Principal of Queen's High School
- In office 1974–1994

Personal details
- Born: Patricia Mary Thomson 6 September 1932 Dunedin, New Zealand
- Died: 6 September 2025 (aged 93) Dunedin, New Zealand
- Spouse: Arthur Keith Harrison ​ ​(m. 1957; died 2022)​
- Children: 3

= Pat Harrison (educationalist) =

New Zealand educationalist (1932–2025)

Dame Patricia Mary Harrison (née Thomson; 6 September 1932 – 6 September 2025) was a New Zealand educationalist.

==Background==
Born in Dunedin on 6 September 1932, Harrison was educated at Otago Girls' High School from 1946 to 1950. She went on to study at Dunedin Teachers' College and the University of Otago, graduating with a Master of Arts degree with second-class honours in 1957.

In 1957, she married Arthur Keith Harrison, and the couple went on to have three children.

Pat Harrison died at Dunedin Hospital on 6 September 2025, at the age of 93.

==Education career==
In 1955, Harrison's first teaching post was at Queen's High School, Dunedin, where she became interested in students with special needs.

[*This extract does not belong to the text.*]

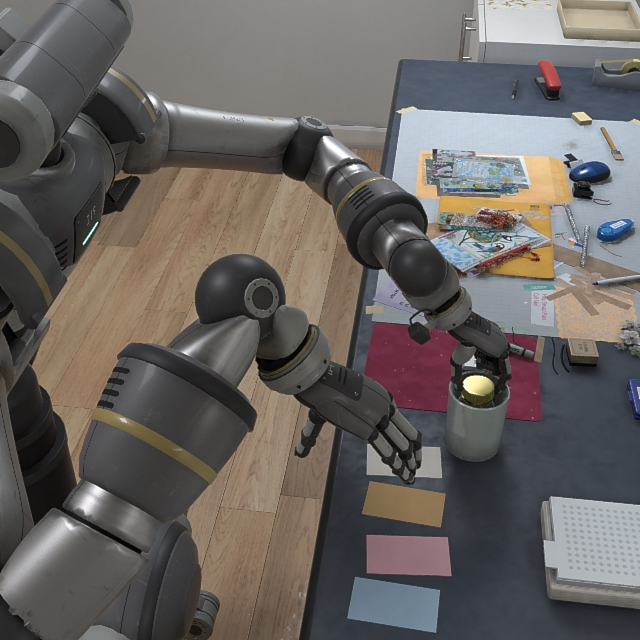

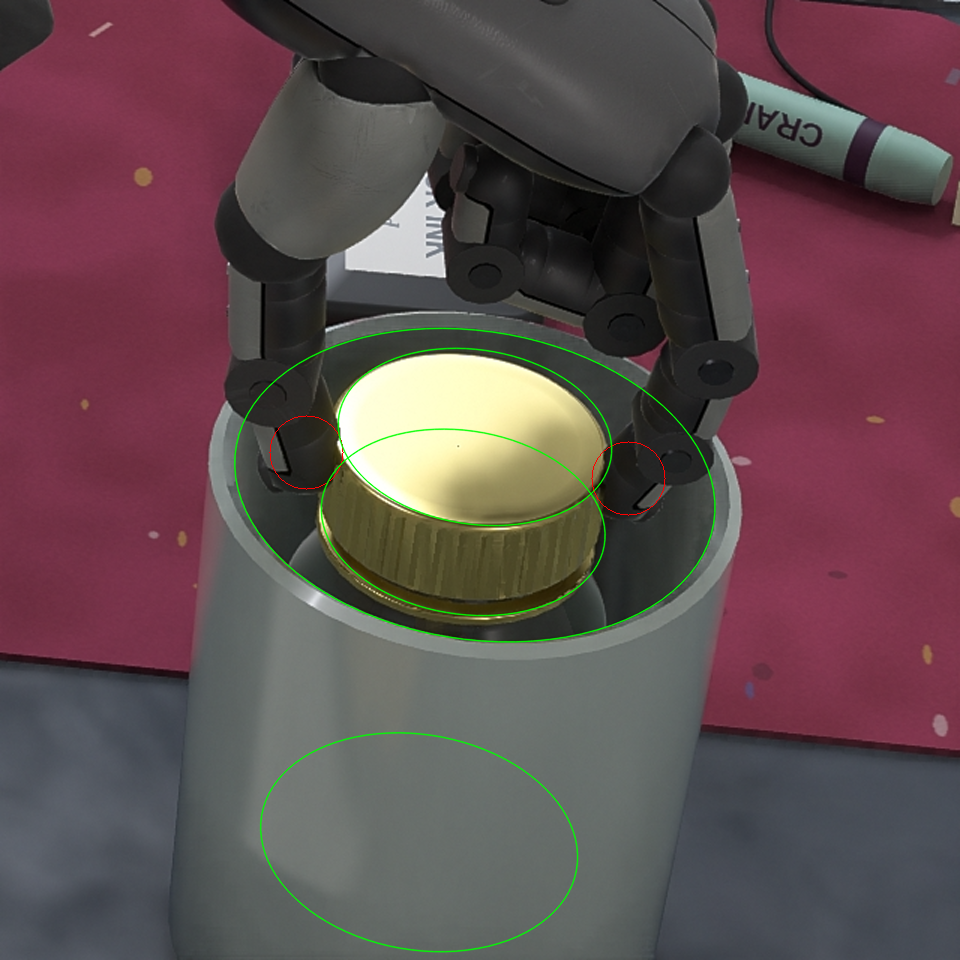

All of her teaching career, apart from three years in Christchurch, was spent in South Dunedin, and she served as principal of Queen's High School, Dunedin from 1975 to 1994.

==Community involvement==
After her retirement, Harrison continued working with young people in Dunedin, helping the vulnerable and those who drop out of formal education, through programmes run by various community organisations including the Otago Youth Wellness Trust, which she founded in 1996.

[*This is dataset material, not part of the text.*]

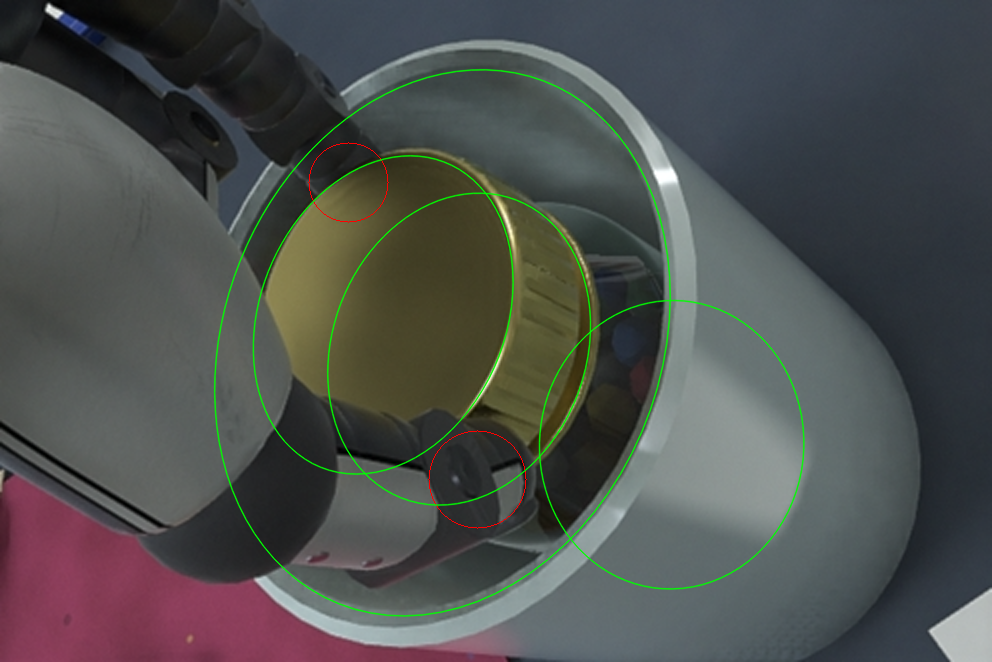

Between 1983 and 1994, Harrison was a member of the University of Otago Council. She also served as a member of the Otago Regional Council. Other community roles included being an executive member of the Dunedin Council of Social Services, and chair of the Otago Regional Access Employment Council.

==Honours and awards==
In the 1987 Queen's Birthday Honours, Harrison was appointed a Companion of the Queen's Service Order for public services. In 1990, she received the New Zealand 1990 Commemoration Medal, and in 1993 she was awarded the New Zealand Suffrage Centennial Medal. She was made a Distinguished Companion of the New Zealand Order of Merit, for services to education and the community, in the 2001 Queen's Birthday Honours, and following the restoration of titular honours by the New Zealand government in 2009, she accepted redesignation as a Dame Companion of the New Zealand Order of Merit.